Christopher H. Shays, usually known as Chris Shays (born October 18, 1945), American politician, has been a Republican member of the United States House of Representatives since 1987, representing the 4th District of Connecticut, which includes 17 towns in Southwest Connecticut.[1]

He is the only House Republican currently serving from New England. All the others were defeated in the 2006 midterm elections.

Born in Stamford, Connecticut; Shays grew up in Darien, and attended the Christian Science Principia College in Elsah, Illinois, and received an MBA and MPA from New York University. He was a member of the Connecticut state house of representatives from 1975 to 1987 before his election to Congress. He lives in the Black Rock section of Bridgeport, Connecticut.[2] Shays is a Christian Scientist; in September 2006, Shays said in an interview that he was questioning his faith.[3][4]

Shays married the former Betsi deRaismes in 1968. They served together in the Peace Corps in Fiji from 1968 to 1970.They have one daughter.

In 1987, he was elected to the US House of Representatives in a special election held to fill the vacant seat of the late Stewart McKinney. Between 1988 and 2004, Shays easily won re-election each time by margins between 34,000 and 53,000 votes.[5]

In 2004, however, Shays defeated Democratic opponent Diane Farrell, a Westport First Selectwoman, by a margin of 5 percentage points to win reelection.[6] In that race, Shays eschewed the use of negative television ads, despite pleas from some Republicans to do so.[7] The district, like the rest of the state, had swung heavily toward the Democrats in recent years; the Democratic candidate has carried the district in the last four presidential elections.

Now in his eleventh term in the 110th Congress, Shays serves on the Government Reform, Financial Services, and Homeland Security Committees.

Shays and his spouse are now well-known, prominent residents of Bridgeport. Prior to moving there in 2000 Shays was a long time resident of Stamford, which he had represented in the CT House of Representatives for many years prior to his election to Congress.

[edit] Political views

Shays is interviewed in a charity facility. In the far background is U.S. Senator Joe Lieberman; in the middle is Curt Welling, president of the charity (AmeriCares).Described in the press as a social liberal in the style of a "Rockefeller Republican",[8] Shays labels himself a fiscal conservative.[9] US News & World Report says that analysis of Shays' voting record reveals that he is a moderate, having voted historically more often with liberals than with conservatives, although it notes he voted with Congressional Republicans 80% of the time in 2002.[10] Shays has listed former Speaker of the House Newt Gingrich as his political inspiration, saying "Newt Gingrich is my hero."[11]

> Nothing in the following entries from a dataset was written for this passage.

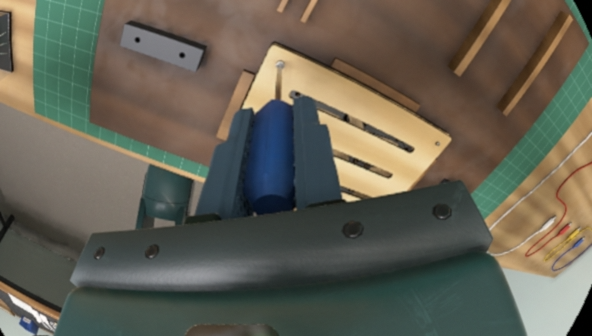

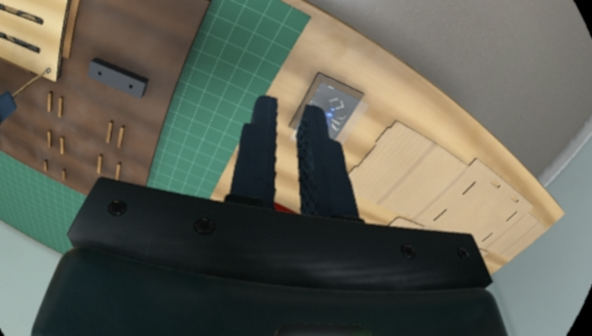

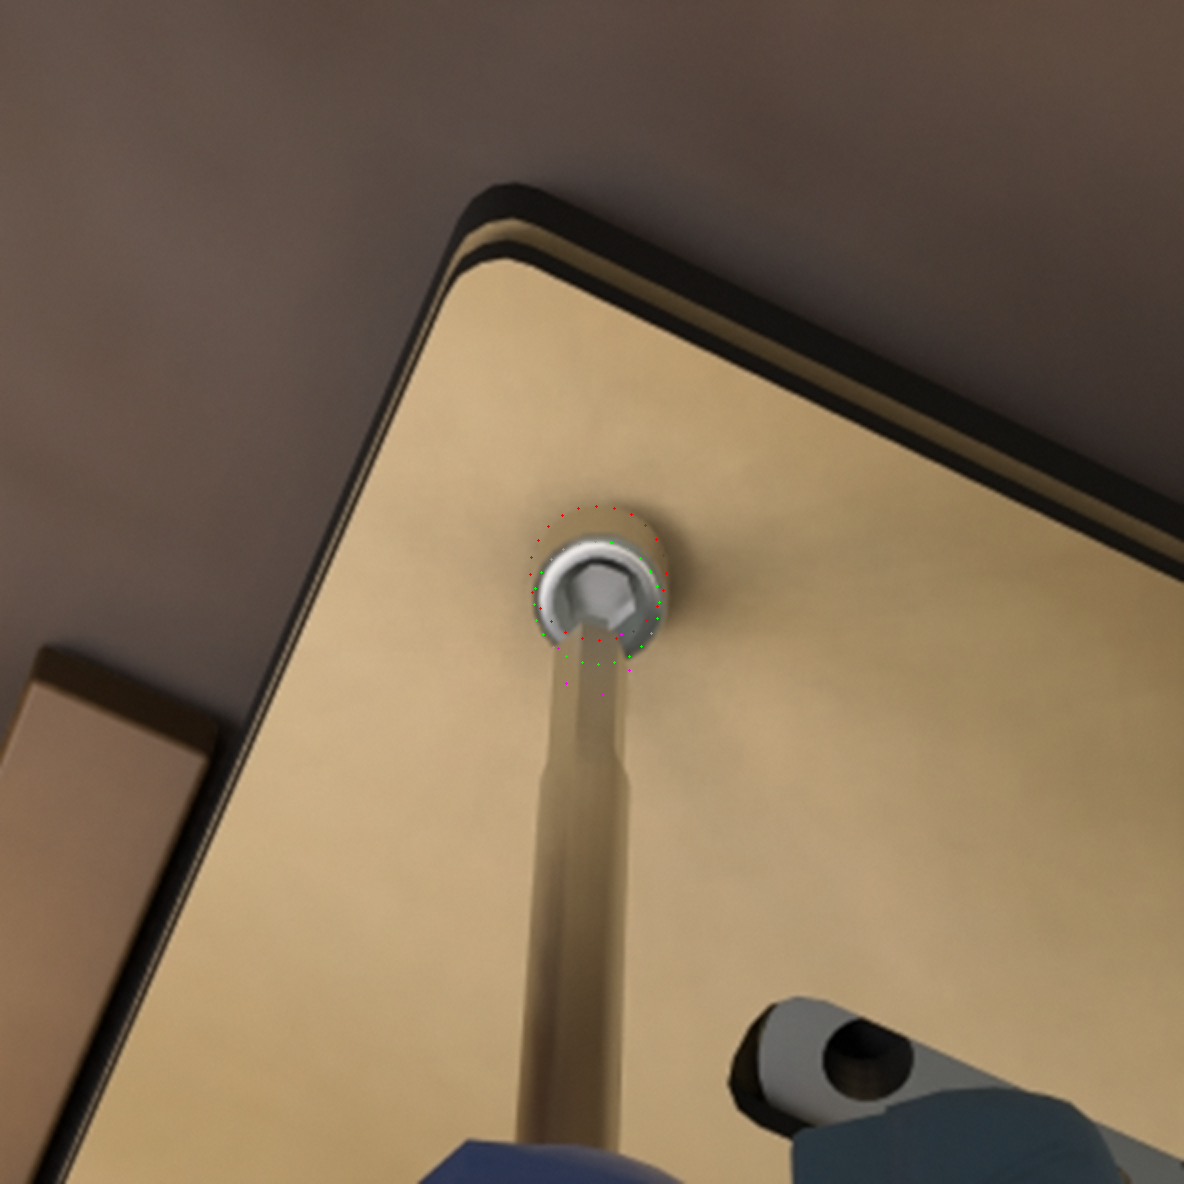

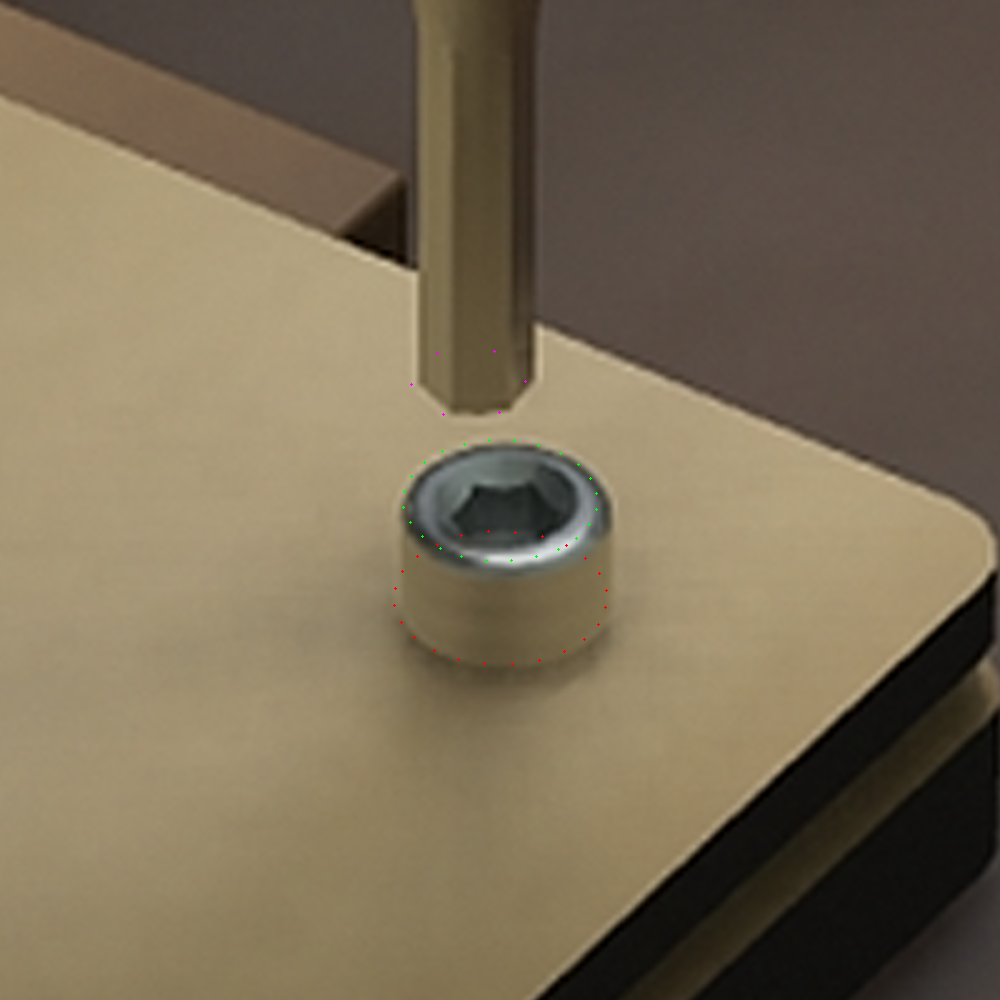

Shays is labeled by his supporters as a "maverick"[12] and "independent thinker", while conservative detractors regard him as a RINO ("Republican in name only").[13] Shays is pro-choice on abortion and although he voted for the 2003 ban on partial birth-abortions, he had voted against the bill numerous times prior to that along with most other restrictions on the procedure. [12][14] Shays was endorsed by the Brady Campaign for his support for gun control and was one of only six Republicans to vote against banning lawsuits against gun manufacturers and distributors in 2005.[15]. Shays generally votes with the Democratic Party on matters affecting gays and lesbians; he has voted against the federal marriage amendment and co-sponsored a bill to overturn the military's "Don't Ask, Don't Tell" policy. He is one of the few Republicans to oppose amending the constitution to ban flag-burning. In 1999 he was one of 20 Republicans to vote against an ultimately failed bill to ban physician assisted suicide. The Congressman has long been known for environmental regulations,[9] and was endorsed in the past election by the League of Conservation Voters.[16] He also advocates humane treatment of animals[17] and ending discrimination in the workplace.[18]

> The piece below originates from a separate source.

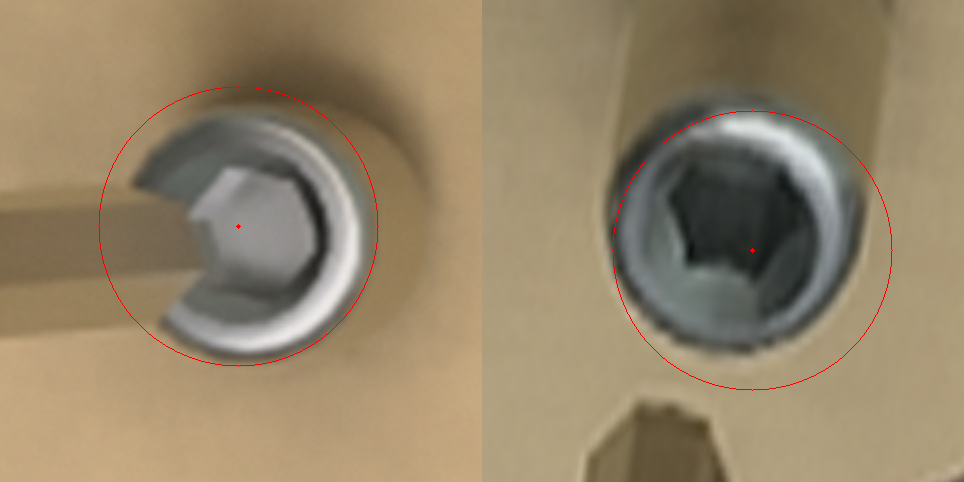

In April of 2005, he broke with most of his party over House Majority Leader Tom DeLay's alleged ethics violations. This made Shays the first Republican to say DeLay should step down from the Majority Leader post. He fought to maintain the Republican Party rule that requires an indicted leader to step down — the rule that ultimately resulted in Tom DeLay's resignation. Shays stated that he should resign, saying, "Tom's conduct is hurting the Republican Party, is hurting this Republican majority and it is hurting any Republican who is up for re-election."[19]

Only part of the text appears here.